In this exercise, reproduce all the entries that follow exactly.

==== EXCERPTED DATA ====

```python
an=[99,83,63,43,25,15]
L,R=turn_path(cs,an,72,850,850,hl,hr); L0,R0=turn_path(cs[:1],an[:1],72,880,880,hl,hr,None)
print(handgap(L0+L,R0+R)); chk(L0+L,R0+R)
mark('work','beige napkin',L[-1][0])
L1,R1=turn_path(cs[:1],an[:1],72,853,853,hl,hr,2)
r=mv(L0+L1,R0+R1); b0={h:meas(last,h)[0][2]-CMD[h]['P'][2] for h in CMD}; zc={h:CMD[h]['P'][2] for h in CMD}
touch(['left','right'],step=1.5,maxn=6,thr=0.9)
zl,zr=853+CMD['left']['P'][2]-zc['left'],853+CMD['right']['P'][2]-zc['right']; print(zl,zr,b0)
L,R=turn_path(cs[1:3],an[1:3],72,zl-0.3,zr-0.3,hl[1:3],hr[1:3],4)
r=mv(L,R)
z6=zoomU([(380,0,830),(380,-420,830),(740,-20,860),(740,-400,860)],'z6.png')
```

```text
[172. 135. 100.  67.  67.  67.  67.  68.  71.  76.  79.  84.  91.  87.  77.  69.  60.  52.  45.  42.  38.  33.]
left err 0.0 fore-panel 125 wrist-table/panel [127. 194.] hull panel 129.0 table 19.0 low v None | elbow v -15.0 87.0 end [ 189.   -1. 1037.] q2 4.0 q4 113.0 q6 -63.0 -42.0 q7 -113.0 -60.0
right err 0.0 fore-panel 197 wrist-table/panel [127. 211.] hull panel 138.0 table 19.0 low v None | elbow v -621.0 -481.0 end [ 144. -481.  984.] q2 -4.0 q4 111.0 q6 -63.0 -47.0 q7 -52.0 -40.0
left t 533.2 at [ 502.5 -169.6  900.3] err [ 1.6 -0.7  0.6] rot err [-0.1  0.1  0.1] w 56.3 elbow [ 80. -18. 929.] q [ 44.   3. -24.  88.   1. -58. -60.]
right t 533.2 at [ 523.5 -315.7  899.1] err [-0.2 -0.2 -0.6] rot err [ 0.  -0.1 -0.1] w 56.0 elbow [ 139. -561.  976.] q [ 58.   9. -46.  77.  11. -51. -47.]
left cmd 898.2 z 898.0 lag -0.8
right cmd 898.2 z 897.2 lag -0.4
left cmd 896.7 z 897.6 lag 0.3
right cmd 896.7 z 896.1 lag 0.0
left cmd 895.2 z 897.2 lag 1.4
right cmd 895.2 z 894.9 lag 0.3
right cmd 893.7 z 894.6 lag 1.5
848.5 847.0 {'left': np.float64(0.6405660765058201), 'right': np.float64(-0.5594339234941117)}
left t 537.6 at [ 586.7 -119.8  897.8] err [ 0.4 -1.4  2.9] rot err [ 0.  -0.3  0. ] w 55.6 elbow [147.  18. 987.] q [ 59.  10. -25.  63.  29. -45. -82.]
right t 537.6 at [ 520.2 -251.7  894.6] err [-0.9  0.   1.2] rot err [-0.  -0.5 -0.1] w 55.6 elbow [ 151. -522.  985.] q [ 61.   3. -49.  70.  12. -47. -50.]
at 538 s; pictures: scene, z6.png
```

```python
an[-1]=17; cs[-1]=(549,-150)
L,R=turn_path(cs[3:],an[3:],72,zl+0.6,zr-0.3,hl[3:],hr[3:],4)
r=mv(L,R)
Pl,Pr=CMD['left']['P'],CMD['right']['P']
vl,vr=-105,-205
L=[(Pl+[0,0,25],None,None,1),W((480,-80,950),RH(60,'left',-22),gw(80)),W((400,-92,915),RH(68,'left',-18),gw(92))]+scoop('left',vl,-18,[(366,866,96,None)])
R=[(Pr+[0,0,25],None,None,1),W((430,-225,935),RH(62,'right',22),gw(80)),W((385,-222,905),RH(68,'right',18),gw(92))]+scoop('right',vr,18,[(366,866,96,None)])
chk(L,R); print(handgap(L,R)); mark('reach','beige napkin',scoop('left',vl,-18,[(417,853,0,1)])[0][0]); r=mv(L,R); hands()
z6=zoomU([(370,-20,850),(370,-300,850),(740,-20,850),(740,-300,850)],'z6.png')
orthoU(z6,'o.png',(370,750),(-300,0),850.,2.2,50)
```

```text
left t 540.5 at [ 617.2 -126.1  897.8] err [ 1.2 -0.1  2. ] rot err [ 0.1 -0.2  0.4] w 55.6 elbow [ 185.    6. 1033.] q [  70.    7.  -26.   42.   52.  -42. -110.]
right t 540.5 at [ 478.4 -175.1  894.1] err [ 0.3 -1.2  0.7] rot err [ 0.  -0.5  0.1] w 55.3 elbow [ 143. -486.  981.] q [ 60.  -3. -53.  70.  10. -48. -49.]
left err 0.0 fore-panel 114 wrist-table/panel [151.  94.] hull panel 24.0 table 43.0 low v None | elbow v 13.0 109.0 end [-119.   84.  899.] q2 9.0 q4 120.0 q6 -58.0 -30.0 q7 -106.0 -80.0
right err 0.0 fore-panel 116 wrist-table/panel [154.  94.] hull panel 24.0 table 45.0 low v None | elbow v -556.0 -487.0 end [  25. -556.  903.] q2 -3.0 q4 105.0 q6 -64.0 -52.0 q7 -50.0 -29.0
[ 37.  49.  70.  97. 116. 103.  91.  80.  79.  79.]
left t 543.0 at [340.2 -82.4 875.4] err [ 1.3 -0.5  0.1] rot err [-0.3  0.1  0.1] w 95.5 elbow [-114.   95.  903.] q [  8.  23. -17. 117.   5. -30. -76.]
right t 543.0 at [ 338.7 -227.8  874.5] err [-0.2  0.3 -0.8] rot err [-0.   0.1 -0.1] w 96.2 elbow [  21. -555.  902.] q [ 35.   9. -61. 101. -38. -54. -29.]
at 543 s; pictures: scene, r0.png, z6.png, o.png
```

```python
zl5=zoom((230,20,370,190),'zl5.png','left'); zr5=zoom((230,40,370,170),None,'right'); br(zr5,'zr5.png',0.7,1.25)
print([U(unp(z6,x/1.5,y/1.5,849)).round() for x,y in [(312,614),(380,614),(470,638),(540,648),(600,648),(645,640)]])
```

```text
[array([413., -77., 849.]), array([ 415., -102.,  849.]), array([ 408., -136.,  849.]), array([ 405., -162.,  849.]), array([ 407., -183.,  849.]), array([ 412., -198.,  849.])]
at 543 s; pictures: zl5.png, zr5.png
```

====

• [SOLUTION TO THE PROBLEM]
```python
an=[99,83,63,43,25,15]
L,R=turn_path(cs,an,72,850,850,hl,hr); L0,R0=turn_path(cs[:1],an[:1],72,880,880,hl,hr,None)
print(handgap(L0+L,R0+R)); chk(L0+L,R0+R)
mark('work','beige napkin',L[-1][0])
L1,R1=turn_path(cs[:1],an[:1],72,853,853,hl,hr,2)
r=mv(L0+L1,R0+R1); b0={h:meas(last,h)[0][2]-CMD[h]['P'][2] for h in CMD}; zc={h:CMD[h]['P'][2] for h in CMD}
touch(['left','right'],step=1.5,maxn=6,thr=0.9)
zl,zr=853+CMD['left']['P'][2]-zc['left'],853+CMD['right']['P'][2]-zc['right']; print(zl,zr,b0)
L,R=turn_path(cs[1:3],an[1:3],72,zl-0.3,zr-0.3,hl[1:3],hr[1:3],4)
r=mv(L,R)
z6=zoomU([(380,0,830),(380,-420,830),(740,-20,860),(740,-400,860)],'z6.png')
```

```text
[172. 135. 100.  67.  67.  67.  67.  68.  71.  76.  79.  84.  91.  87.  77.  69.  60.  52.  45.  42.  38.  33.]
left err 0.0 fore-panel 125 wrist-table/panel [127. 194.] hull panel 129.0 table 19.0 low v None | elbow v -15.0 87.0 end [ 189.   -1. 1037.] q2 4.0 q4 113.0 q6 -63.0 -42.0 q7 -113.0 -60.0
right err 0.0 fore-panel 197 wrist-table/panel [127. 211.] hull panel 138.0 table 19.0 low v None | elbow v -621.0 -481.0 end [ 144. -481.  984.] q2 -4.0 q4 111.0 q6 -63.0 -47.0 q7 -52.0 -40.0
left t 533.2 at [ 502.5 -169.6  900.3] err [ 1.6 -0.7  0.6] rot err [-0.1  0.1  0.1] w 56.3 elbow [ 80. -18. 929.] q [ 44.   3. -24.  88.   1. -58. -60.]
right t 533.2 at [ 523.5 -315.7  899.1] err [-0.2 -0.2 -0.6] rot err [ 0.  -0.1 -0.1] w 56.0 elbow [ 139. -561.  976.] q [ 58.   9. -46.  77.  11. -51. -47.]
left cmd 898.2 z 898.0 lag -0.8
right cmd 898.2 z 897.2 lag -0.4
left cmd 896.7 z 897.6 lag 0.3
right cmd 896.7 z 896.1 lag 0.0
left cmd 895.2 z 897.2 lag 1.4
right cmd 895.2 z 894.9 lag 0.3
right cmd 893.7 z 894.6 lag 1.5
848.5 847.0 {'left': np.float64(0.6405660765058201), 'right': np.float64(-0.5594339234941117)}
left t 537.6 at [ 586.7 -119.8  897.8] err [ 0.4 -1.4  2.9] rot err [ 0.  -0.3  0. ] w 55.6 elbow [147.  18. 987.] q [ 59.  10. -25.  63.  29. -45. -82.]
right t 537.6 at [ 520.2 -251.7  894.6] err [-0.9  0.   1.2] rot err [-0.  -0.5 -0.1] w 55.6 elbow [ 151. -522.  985.] q [ 61.   3. -49.  70.  12. -47. -50.]
at 538 s; pictures: scene, z6.png
```

```python
an[-1]=17; cs[-1]=(549,-150)
L,R=turn_path(cs[3:],an[3:],72,zl+0.6,zr-0.3,hl[3:],hr[3:],4)
r=mv(L,R)
Pl,Pr=CMD['left']['P'],CMD['right']['P']
vl,vr=-105,-205
L=[(Pl+[0,0,25],None,None,1),W((480,-80,950),RH(60,'left',-22),gw(80)),W((400,-92,915),RH(68,'left',-18),gw(92))]+scoop('left',vl,-18,[(366,866,96,None)])
R=[(Pr+[0,0,25],None,None,1),W((430,-225,935),RH(62,'right',22),gw(80)),W((385,-222,905),RH(68,'right',18),gw(92))]+scoop('right',vr,18,[(366,866,96,None)])
chk(L,R); print(handgap(L,R)); mark('reach','beige napkin',scoop('left',vl,-18,[(417,853,0,1)])[0][0]); r=mv(L,R); hands()
z6=zoomU([(370,-20,850),(370,-300,850),(740,-20,850),(740,-300,850)],'z6.png')
orthoU(z6,'o.png',(370,750),(-300,0),850.,2.2,50)
```

```text
left t 540.5 at [ 617.2 -126.1  897.8] err [ 1.2 -0.1  2. ] rot err [ 0.1 -0.2  0.4] w 55.6 elbow [ 185.    6. 1033.] q [  70.    7.  -26.   42.   52.  -42. -110.]
right t 540.5 at [ 478.4 -175.1  894.1] err [ 0.3 -1.2  0.7] rot err [ 0.  -0.5  0.1] w 55.3 elbow [ 143. -486.  981.] q [ 60.  -3. -53.  70.  10. -48. -49.]
left err 0.0 fore-panel 114 wrist-table/panel [151.  94.] hull panel 24.0 table 43.0 low v None | elbow v 13.0 109.0 end [-119.   84.  899.] q2 9.0 q4 120.0 q6 -58.0 -30.0 q7 -106.0 -80.0
right err 0.0 fore-panel 116 wrist-table/panel [154.  94.] hull panel 24.0 table 45.0 low v None | elbow v -556.0 -487.0 end [  25. -556.  903.] q2 -3.0 q4 105.0 q6 -64.0 -52.0 q7 -50.0 -29.0
[ 37.  49.  70.  97. 116. 103.  91.  80.  79.  79.]
left t 543.0 at [340.2 -82.4 875.4] err [ 1.3 -0.5  0.1] rot err [-0.3  0.1  0.1] w 95.5 elbow [-114.   95.  903.] q [  8.  23. -17. 117.   5. -30. -76.]
right t 543.0 at [ 338.7 -227.8  874.5] err [-0.2  0.3 -0.8] rot err [-0.   0.1 -0.1] w 96.2 elbow [  21. -555.  902.] q [ 35.   9. -61. 101. -38. -54. -29.]
at 543 s; pictures: scene, r0.png, z6.png, o.png
```

```python
zl5=zoom((230,20,370,190),'zl5.png','left'); zr5=zoom((230,40,370,170),None,'right'); br(zr5,'zr5.png',0.7,1.25)
print([U(unp(z6,x/1.5,y/1.5,849)).round() for x,y in [(312,614),(380,614),(470,638),(540,648),(600,648),(645,640)]])
```

```text
[array([413., -77., 849.]), array([ 415., -102.,  849.]), array([ 408., -136.,  849.]), array([ 405., -162.,  849.]), array([ 407., -183.,  849.]), array([ 412., -198.,  849.])]
at 543 s; pictures: zl5.png, zr5.png
```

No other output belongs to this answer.